The Industrial Generative AI company Zapata Computing, Inc. (hereinafter referred to as “Zapata AI” or the “Company”) today announced that its scientists, working with Insilico Medicine, the University of Toronto, and St. Jude Children’s Research Hospital, have produced the first example of a generative model operating on quantum hardware that produces viable cancer drug candidates more quickly than state-of-the-art classical models. According to the research, hybrid quantum generative AI for drug development employing current quantum devices has a bright future.
In the study, generative AI was used by the researchers to create new KRAS inhibitors, a crucial area of research in cancer treatment that has previously been thought to be “undruggable” because of its inherent biochemical characteristics. One million drug candidates were produced by generative models operating on classical hardware, quantum hardware (a 16-qubit IBM device), and simulated quantum hardware. The drug candidates were subsequently screened both manually and algorithmically. After that, 15 different compounds were created and examined using tests based on cells. The two compounds produced by the quantum-enhanced generative model had a higher binding affinity than the molecules produced by strictly classical models and were unique from KRAS inhibitors that were already on the market.
Yudong Cao, CTO and co-founder of Zapata AI, said, “This project is an exciting demonstration of how quantum and classical computing can complement each other to deliver an end-to-end solution.” Another excellent illustration of how the startup and academic ecosystems may benefit from one another’s capabilities to advance advancement is the partnership between Zapata, UofT, St. Jude, and Insilico. We are eager to advance this study in order to advance the identified compounds through the drug development process, apply our approach to more disease targets, and expand the applications of our quantum-enhanced generative AI to additional industrial use cases including challenging design problems.
While it waits for peer review, the study is presently available for download on ArXiv. The research is a follow-up to a 2023 study that the team and Foxconn published that first demonstrated the potential of quantum generative AI for drug discovery.

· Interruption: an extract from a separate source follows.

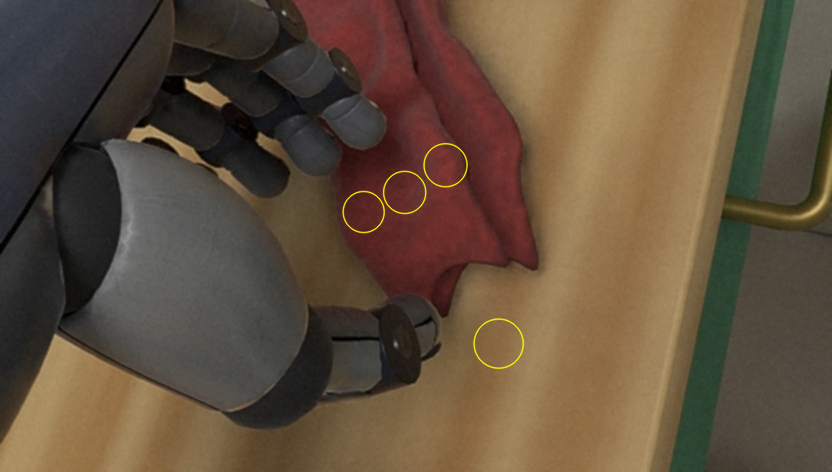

According to Alex Zhavoronkov, PhD, the founder and co-CEO of Insilico Medicine, “this research provides further validation of the potential of Insilico’s generative AI engine, Chemistry42, to be combined with quantum-augmented generative models in order to develop novel therapeutic possibilities for difficult-to-drug targets in cancer and other indications.” “With Zapata AI and Alán Aspuru-Guzik at the University of Toronto, we look forward to working together to further develop these methods, as this represents an important first step toward a more advanced drug discovery future.”

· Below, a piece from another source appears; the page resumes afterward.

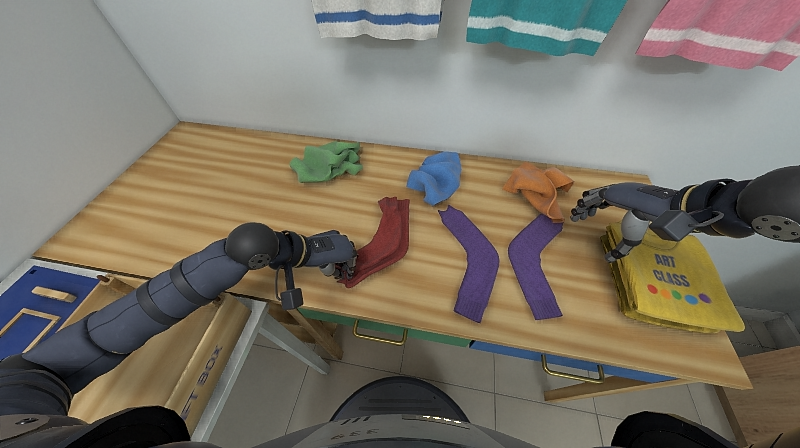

The revelation also comes after it was recently announced that D-Wave Quantum Inc. (NYSE: QBTS) (“D-Wave”) and Zapata AI have formed a new strategic alliance. The first goal of this alliance is to develop quantum generative AI models that will speed up the identification of novel compounds for use in commercial applications. Christopher Savoie, CEO and co-founder of Zapata AI, stated, “With quantum-enhanced generative AI, we’ve been able to produce real effective drug lead molecules for the first time ever.” The nice thing is that this is just the start. This is the same technology that we are working with D-Wave to develop into a commercial product, which we anticipate bringing to market soon due to the advanced commercial maturity of both D-Wave’s annealing quantum computing and Zapata’s generative AI technology. We’re excited to carry out more study on this to find novel compounds for pharmaceutical development and other industrial uses.
Alán Aspuru-Guzik, a co-founder and scientific advisor of Zapata AI in addition to being a professor of chemistry and computer science at the University of Toronto, said, “I have always been excited about the potential of AI and quantum computing for drug and materials discovery.” The integration of quantum computing modules into the drug discovery pipeline is still in its early stages of development. The fact that we were able to identify a novel chemical that inhibits KRAS is fantastic. There are a lot of open-ended inquiries. It is thrilling to see that this study paves the way for future, more powerful quantum computers to demonstrate their capabilities, even if everything in this paper could also be done with a classical computer. Researchers from all across the world will be able to build on this groundbreaking experiment.
The study made use of the QML Suite Python Package on the Orquestra® platform of Zapata AI, which is accessible online.